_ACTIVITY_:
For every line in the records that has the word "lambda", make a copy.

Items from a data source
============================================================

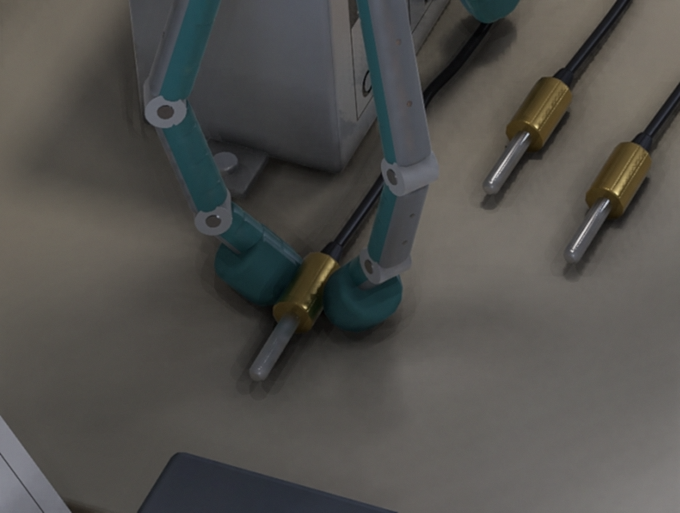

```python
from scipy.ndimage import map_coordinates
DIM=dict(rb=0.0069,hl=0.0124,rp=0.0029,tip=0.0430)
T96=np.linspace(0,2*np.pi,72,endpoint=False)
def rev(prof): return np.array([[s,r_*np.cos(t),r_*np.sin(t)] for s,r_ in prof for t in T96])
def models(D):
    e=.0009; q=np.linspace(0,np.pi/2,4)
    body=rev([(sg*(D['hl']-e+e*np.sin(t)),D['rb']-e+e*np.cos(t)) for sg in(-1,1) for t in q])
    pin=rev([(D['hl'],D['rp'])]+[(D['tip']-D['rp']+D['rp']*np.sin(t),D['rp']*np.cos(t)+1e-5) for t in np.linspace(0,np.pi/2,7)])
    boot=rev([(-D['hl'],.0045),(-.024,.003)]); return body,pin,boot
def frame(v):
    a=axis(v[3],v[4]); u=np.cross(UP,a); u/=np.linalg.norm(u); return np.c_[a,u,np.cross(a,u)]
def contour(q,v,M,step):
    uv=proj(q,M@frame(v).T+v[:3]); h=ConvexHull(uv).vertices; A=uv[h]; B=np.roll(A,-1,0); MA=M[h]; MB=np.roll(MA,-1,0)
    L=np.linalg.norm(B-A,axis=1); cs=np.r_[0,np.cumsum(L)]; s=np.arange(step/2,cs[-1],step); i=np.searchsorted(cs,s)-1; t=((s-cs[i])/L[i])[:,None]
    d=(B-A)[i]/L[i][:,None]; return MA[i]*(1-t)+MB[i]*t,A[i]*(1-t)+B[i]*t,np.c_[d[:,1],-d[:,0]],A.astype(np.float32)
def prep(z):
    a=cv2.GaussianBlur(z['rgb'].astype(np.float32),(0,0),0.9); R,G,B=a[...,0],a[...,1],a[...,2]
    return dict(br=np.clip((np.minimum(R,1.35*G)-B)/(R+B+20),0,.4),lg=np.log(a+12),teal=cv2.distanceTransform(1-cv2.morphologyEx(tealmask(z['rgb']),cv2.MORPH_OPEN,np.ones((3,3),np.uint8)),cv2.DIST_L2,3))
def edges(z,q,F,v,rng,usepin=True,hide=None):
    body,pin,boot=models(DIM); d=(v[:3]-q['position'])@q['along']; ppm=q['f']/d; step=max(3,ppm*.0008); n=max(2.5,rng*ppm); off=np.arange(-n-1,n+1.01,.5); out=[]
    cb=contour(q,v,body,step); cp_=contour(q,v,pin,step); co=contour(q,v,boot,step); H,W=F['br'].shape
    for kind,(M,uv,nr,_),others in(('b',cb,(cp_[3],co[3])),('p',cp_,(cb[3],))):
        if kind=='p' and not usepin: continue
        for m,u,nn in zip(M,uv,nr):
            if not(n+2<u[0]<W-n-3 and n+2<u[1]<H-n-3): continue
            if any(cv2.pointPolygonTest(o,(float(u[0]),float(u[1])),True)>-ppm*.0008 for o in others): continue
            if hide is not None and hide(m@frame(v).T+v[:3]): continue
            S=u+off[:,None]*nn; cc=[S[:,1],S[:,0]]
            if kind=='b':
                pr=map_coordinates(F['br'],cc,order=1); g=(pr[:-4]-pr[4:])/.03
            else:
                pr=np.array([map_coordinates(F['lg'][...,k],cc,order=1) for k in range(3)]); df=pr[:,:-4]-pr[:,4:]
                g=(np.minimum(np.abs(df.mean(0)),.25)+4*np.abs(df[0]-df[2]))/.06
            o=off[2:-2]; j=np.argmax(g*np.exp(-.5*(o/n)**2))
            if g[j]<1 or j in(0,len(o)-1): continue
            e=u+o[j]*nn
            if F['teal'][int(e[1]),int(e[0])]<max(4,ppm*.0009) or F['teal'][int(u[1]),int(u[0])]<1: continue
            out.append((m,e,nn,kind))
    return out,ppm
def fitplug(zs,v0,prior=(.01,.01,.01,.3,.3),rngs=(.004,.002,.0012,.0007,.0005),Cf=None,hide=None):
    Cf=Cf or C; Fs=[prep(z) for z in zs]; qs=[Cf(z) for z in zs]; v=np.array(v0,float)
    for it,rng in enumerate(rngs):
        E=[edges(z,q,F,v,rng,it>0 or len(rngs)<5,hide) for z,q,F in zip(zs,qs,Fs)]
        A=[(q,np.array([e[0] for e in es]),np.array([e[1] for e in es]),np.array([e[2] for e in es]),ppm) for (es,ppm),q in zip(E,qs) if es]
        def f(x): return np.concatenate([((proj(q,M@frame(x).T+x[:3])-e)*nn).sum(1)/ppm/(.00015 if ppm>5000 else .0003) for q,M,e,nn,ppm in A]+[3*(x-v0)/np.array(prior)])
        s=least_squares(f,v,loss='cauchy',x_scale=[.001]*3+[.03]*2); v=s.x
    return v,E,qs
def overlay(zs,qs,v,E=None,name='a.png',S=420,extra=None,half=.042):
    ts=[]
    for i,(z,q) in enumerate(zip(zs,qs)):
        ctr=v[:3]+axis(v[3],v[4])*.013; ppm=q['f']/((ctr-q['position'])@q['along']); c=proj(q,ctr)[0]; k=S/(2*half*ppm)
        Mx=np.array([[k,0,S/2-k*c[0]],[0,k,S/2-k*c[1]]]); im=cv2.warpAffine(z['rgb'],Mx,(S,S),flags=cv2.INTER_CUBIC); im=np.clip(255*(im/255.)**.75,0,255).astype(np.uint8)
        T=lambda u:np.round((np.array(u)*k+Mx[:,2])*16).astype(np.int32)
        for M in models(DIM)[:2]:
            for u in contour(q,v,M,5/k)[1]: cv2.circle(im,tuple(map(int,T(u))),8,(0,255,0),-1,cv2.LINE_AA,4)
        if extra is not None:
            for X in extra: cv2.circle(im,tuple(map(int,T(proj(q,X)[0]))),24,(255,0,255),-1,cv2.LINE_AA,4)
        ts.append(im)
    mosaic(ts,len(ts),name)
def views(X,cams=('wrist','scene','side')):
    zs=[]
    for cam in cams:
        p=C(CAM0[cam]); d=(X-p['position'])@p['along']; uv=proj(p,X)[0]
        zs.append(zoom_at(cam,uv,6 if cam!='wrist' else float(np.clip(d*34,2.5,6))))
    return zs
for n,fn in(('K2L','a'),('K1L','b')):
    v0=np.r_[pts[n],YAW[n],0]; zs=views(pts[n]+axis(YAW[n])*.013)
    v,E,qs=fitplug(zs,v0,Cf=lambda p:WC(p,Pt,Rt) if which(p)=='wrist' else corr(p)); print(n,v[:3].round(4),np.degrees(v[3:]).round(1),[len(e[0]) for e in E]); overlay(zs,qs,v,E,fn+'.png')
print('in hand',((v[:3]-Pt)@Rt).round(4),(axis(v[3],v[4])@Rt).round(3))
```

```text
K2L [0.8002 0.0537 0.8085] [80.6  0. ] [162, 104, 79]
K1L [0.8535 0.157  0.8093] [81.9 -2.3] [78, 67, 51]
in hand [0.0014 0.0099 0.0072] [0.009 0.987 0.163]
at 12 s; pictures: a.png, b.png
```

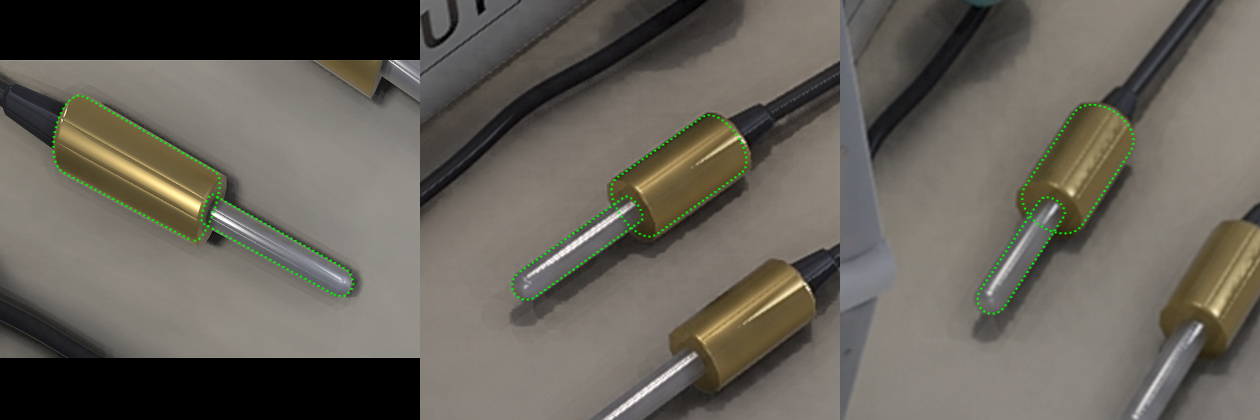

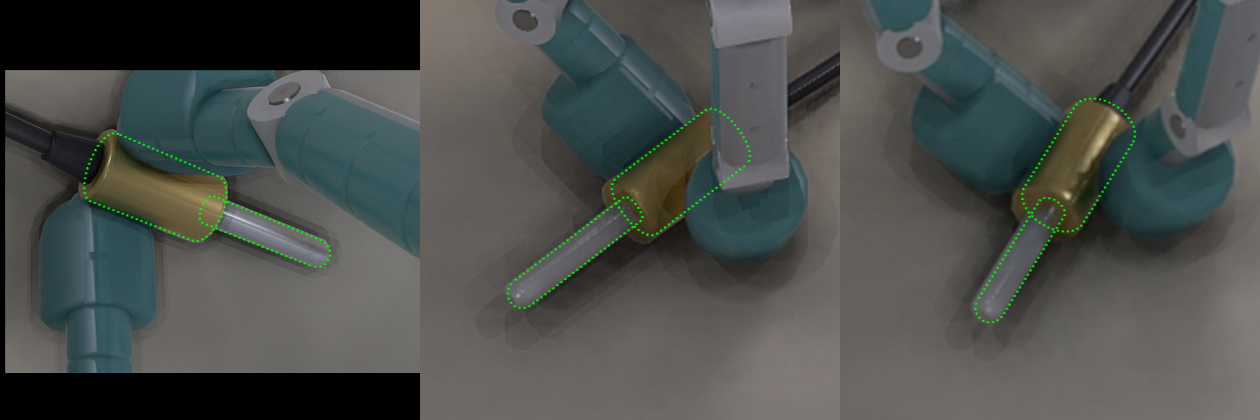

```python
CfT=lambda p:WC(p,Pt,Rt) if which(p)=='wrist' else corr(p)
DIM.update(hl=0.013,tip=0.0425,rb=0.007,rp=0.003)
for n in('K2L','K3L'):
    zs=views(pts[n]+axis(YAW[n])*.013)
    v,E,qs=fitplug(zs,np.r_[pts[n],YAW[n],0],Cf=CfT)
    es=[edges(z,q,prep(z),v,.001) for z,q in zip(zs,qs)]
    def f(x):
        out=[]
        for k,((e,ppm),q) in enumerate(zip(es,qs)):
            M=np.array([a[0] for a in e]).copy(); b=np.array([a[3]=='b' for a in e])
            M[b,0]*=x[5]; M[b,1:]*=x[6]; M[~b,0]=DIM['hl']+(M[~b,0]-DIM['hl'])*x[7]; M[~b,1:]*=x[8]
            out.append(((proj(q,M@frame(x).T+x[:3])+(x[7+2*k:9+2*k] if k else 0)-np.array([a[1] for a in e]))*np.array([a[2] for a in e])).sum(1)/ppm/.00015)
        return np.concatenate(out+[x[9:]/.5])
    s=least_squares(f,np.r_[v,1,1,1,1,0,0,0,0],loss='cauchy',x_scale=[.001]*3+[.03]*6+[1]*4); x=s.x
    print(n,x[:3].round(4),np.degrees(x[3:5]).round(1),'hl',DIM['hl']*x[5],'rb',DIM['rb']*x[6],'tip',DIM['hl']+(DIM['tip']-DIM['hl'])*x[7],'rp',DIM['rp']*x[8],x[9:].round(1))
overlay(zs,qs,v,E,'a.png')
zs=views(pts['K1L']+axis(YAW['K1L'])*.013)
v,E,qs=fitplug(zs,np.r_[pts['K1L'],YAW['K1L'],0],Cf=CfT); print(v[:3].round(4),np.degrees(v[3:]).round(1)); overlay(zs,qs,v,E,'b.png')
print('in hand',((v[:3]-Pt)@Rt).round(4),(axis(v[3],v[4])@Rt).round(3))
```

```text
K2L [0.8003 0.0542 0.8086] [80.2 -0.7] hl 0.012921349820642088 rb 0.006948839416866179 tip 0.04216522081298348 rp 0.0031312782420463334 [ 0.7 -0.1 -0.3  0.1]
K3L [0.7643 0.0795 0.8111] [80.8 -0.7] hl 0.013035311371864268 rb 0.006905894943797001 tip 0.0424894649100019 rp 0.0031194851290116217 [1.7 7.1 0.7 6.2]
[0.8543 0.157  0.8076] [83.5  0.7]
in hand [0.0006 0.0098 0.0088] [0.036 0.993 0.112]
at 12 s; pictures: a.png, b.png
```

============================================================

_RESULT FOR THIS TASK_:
        T=lambda u:np.round((np.array(u)*k+Mx[:,2])*16).astype(np.int32)
    v,E,qs=fitplug(zs,v0,Cf=lambda p:WC(p,Pt,Rt) if which(p)=='wrist' else corr(p)); print(n,v[:3].round(4),np.degrees(v[3:]).round(1),[len(e[0]) for e in E]); overlay(zs,qs,v,E,fn+'.png')
CfT=lambda p:WC(p,Pt,Rt) if which(p)=='wrist' else corr(p)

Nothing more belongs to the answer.